在江湖混的时间长了,自是有些见风使舵的本事,情势不对,最好的办法当然是主动出击、化险为夷,“请顾公子放心,在下一定谨遵医嘱!”说话间,戚少商一把握住那只伸向腰间布兜的手,抓得紧了,也不知道乐个什么劲儿,竟是自顾自地笑了起来——两个酒窝印在颊边,圆圆的,暖暖的,像是此刻挂在了天边的太阳,有些晃眼。

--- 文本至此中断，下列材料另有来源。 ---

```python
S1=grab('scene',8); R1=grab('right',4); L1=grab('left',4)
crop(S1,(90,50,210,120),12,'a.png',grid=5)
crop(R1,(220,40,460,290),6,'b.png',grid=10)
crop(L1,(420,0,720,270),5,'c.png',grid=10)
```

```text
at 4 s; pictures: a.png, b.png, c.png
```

当然,作为顾惜朝来说,打死也不会承认他确实有被那对该死的酒窝给晃到。
——我不是飞蛾,不需要你给予的光亮。
——那么可恨,那么刺眼,那么……暖。
“也是老大不小的的人了,还拿着自己的命当玩具。”顾惜朝端起石桌上的白瓷杯,轻轻叹了一口,也不知是惋惜还是讽刺,“戚大侠为着六扇门的差事就是如此卖命,此回京城想必是加官进爵,一展宏图吧。”从前为求名利不择手段的书生,再次说起那条平步青云路,语气竟是有些淡了,也不知是暂时的困倦,还是真的把那尔虞我诈的朝堂,看透了。

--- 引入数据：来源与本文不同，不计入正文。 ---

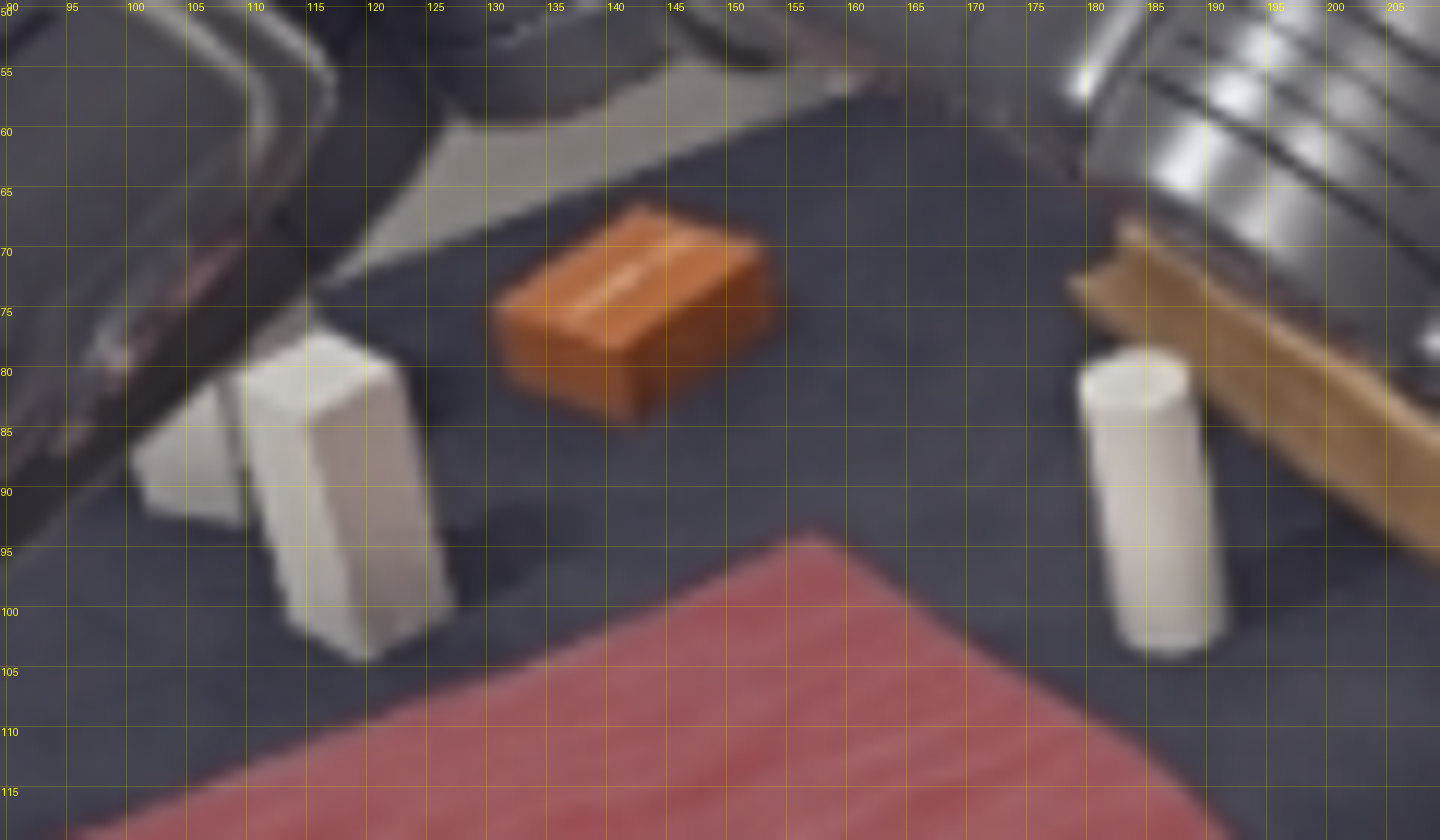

戚少商其实还是有些摸不准他的心思的,第一次听顾惜朝用如此淡漠的语气提及梦寐平生的庙堂天子,震惊之余,只能是尴尬地摸摸后脑勺,“我没想到他们真会拿命来搏。或许真是在天子脚下待得久了,江湖人一腔忱忱热血,已经冷得差不多了吧。”他苦笑,那些策马红尘、拈花一笑的时光,在繁花似锦的京城,早已离得很远很远了。

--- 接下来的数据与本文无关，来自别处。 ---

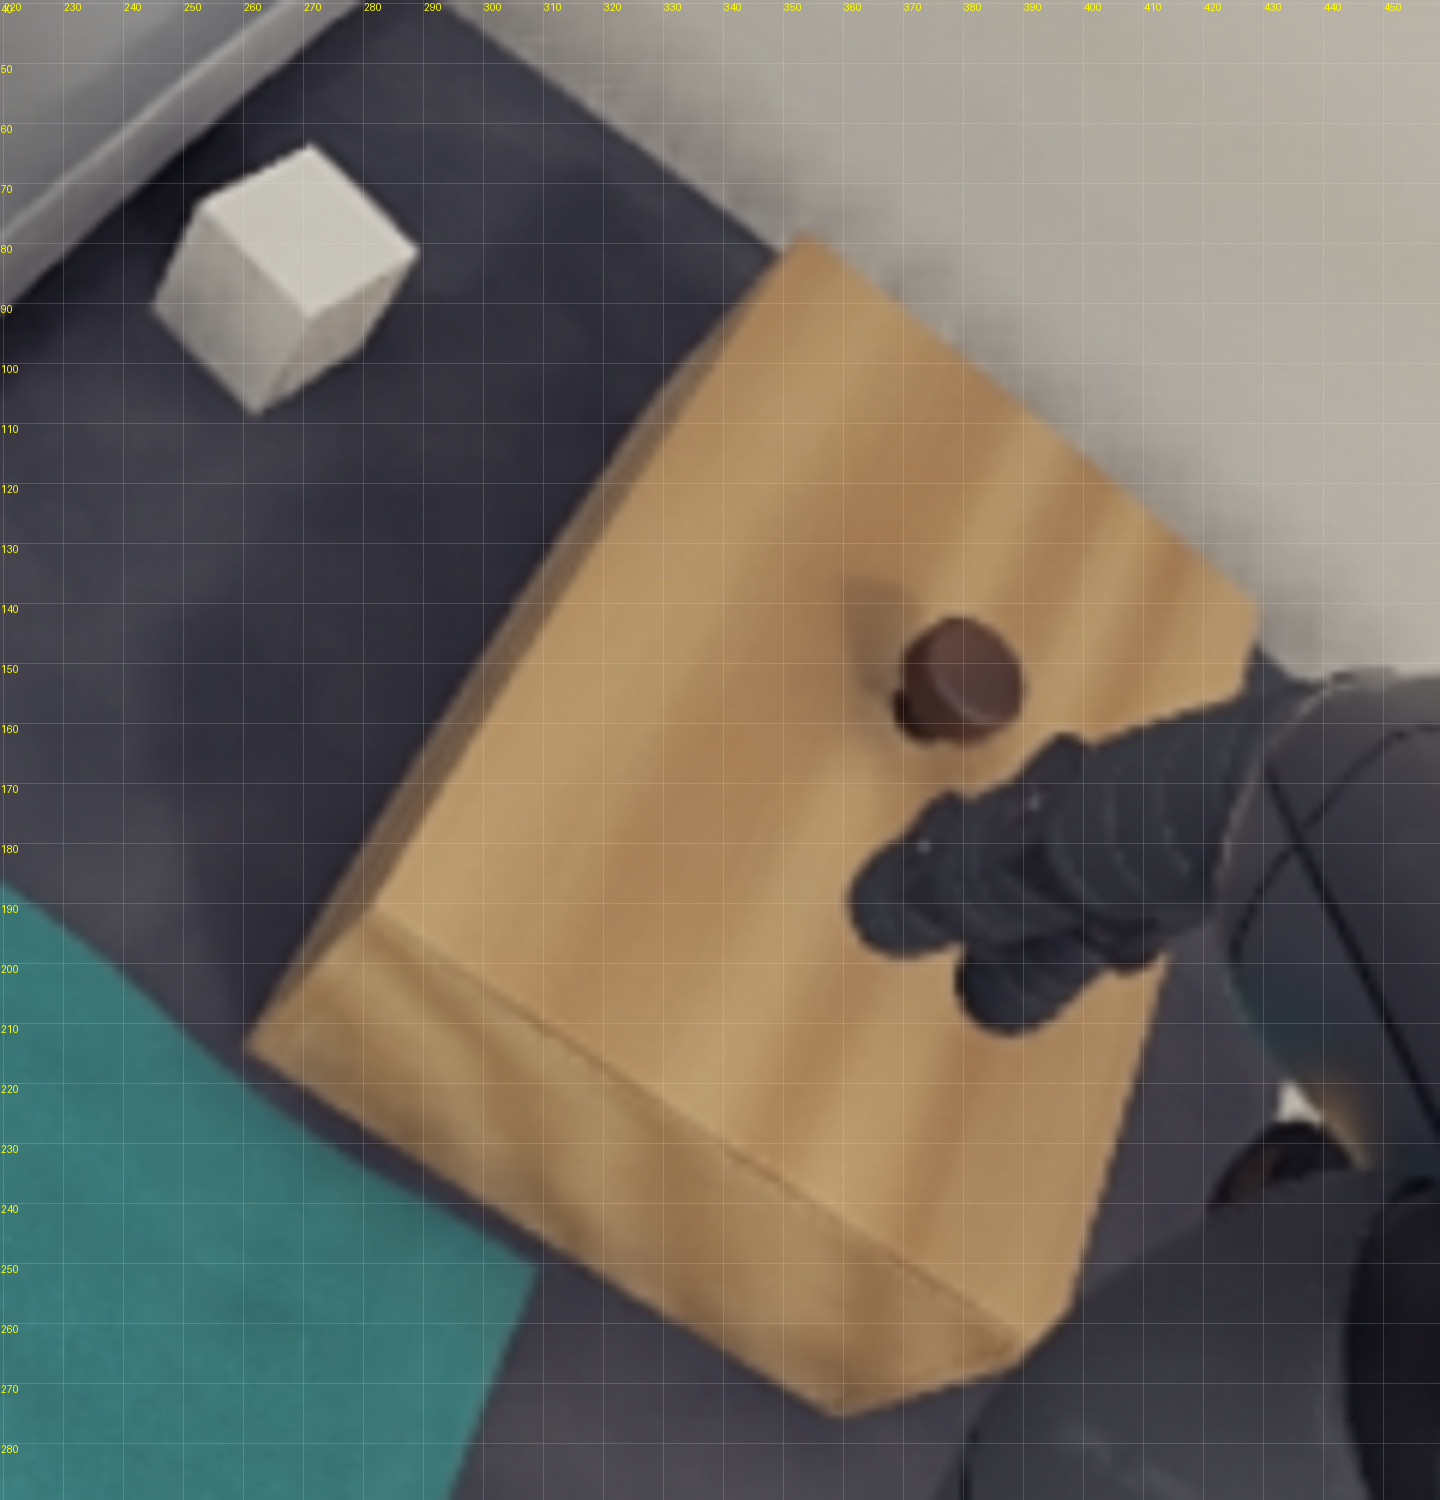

“总归这招引蛇出洞是奏了效的,要不然,大当家的毒可是白中了。”不知何时,顾惜朝的指缝里竟然夹上了一枚脆生生的枯叶,斑驳支离,千疮百孔,散发着一股子朽木般低迷腐烂的味道。这青衣的书生却也只是冷冷清清地笑着,手指稍一用力,黄叶瞬间化作粉齑,风散云落,跌碎这天地之间,再也找不到了,“趁着戚大侠养伤的功夫,那刘三爷可是行动了?”
“嗯,劫着那批救济粮的暗哨说,国舅爷是想拿着这批赈灾的粮食上江南发笔横财呢!”提起这事儿,素来没什么脾气的戚少商心里也窝着一把熊熊的火,早在京城,他就打定了主意,绝对得好好地治治这帮子人。
天灾人祸,天灾哪里比得上人祸?
暴雨一至,农田毁之十有八九,连年征战赔款,国库空虚,调拨赈灾银粮已属不易,又哪里经得起这些个王侯公卿、昏官恶吏层层克扣?饿殍遍野,灾民成荒,满目苍凉,这些个住着雕栏玉栋、吃着珍馐美食、拥着红粉佳人的达官贵人,难不成全是瞎了眼的么?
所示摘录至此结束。